In this brief article we will discuss what you should take into account regarding the main software simulation core or environment, that is, the software product that will act as the basis of the simulation and coordinate an give sense to the remaining constellation of hardware and software of your sim cockpit. There are several flight simulators in the market, and some are even free but we decided to go ahead with Microsoft's Flight Simulator for various reasons and even despite the fact that as a system analyst I don't particularly like the operating system sold by the corporation from Seattle.
I have been toying with MSFS since that version (II) that worked on a Commodore 64 or an IBM PC XT and it is indeed, the most popular fligh sim software around and for which there is the largest number of addons both in terms of software as well as hardware.
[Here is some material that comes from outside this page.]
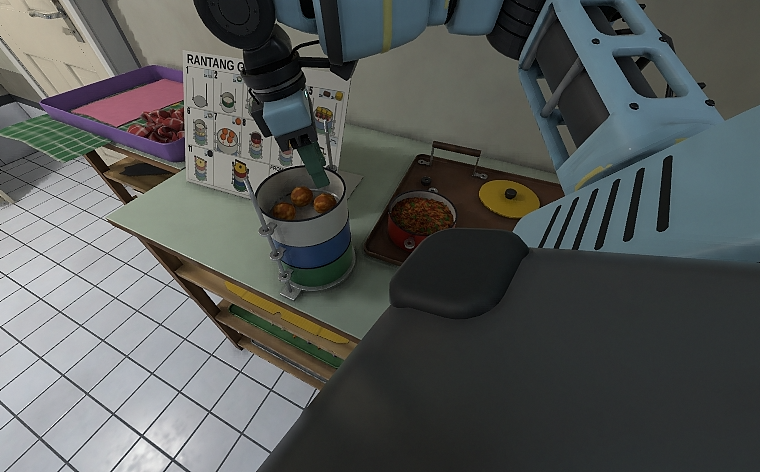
It is a mature product that offers reasonable quality and scalability with relatively few problems when the time comes to integrate it in a home cockpit or sim.
In the case of most users, the installation and upgrade path of any simulation software provokes much less problems than in the case of a typical cockpit like our MLF project, so there are some items that you should remember if you pan to build your own in the future:
Upgrading software within a sim cockpit environment will be usually more complicated than doing the same thing on a desktop computer due to the higher hardware requirements that usually come as part of the new version package. I the case of a desktop PC you will have - maybe - to change your video card or a joystick, but in the case of a sim cockpit you will likely have many more hardware modules to care about. FS2000 is not the same as FSX, and those who built a FS2000 cockpit certainly had or will have more problems to upgrade than the typical sim flyer. These difficulties are inversely proportional to the popularity of the main software product. So, the most popular and widespread your software is, the easier will be to upgrade it. In the case of home cockpit design you should think conservatively at this level.
In-between versions of the same software product designers may introduce significant differences that may require recompiling and reinstalling software addons and even redesign of hardware components in some cases.
Cutting-edge versions of simulation products usually carry more bugs and cause more trouble than the versions that are already established in the market and have been around for a while. So going cutting-edge may not be advisable.
Thus we opted to develop our cockpit not for the latest FS version but the one that came before, and when we started, that meant installing FS2002. However, when FSX came into the market we upgraded our software and installed FS2004 in parallel to FS2002 that we kept as a backup of sorts. This change required little work in terms of hardware except reconfiguring our panel modules (tedious, but not difficult), but the reinstallation of all software addons like FSNAV, FSUIPC and so on.
MSFS provides a simulation of reasonable quality with the lesser hassles.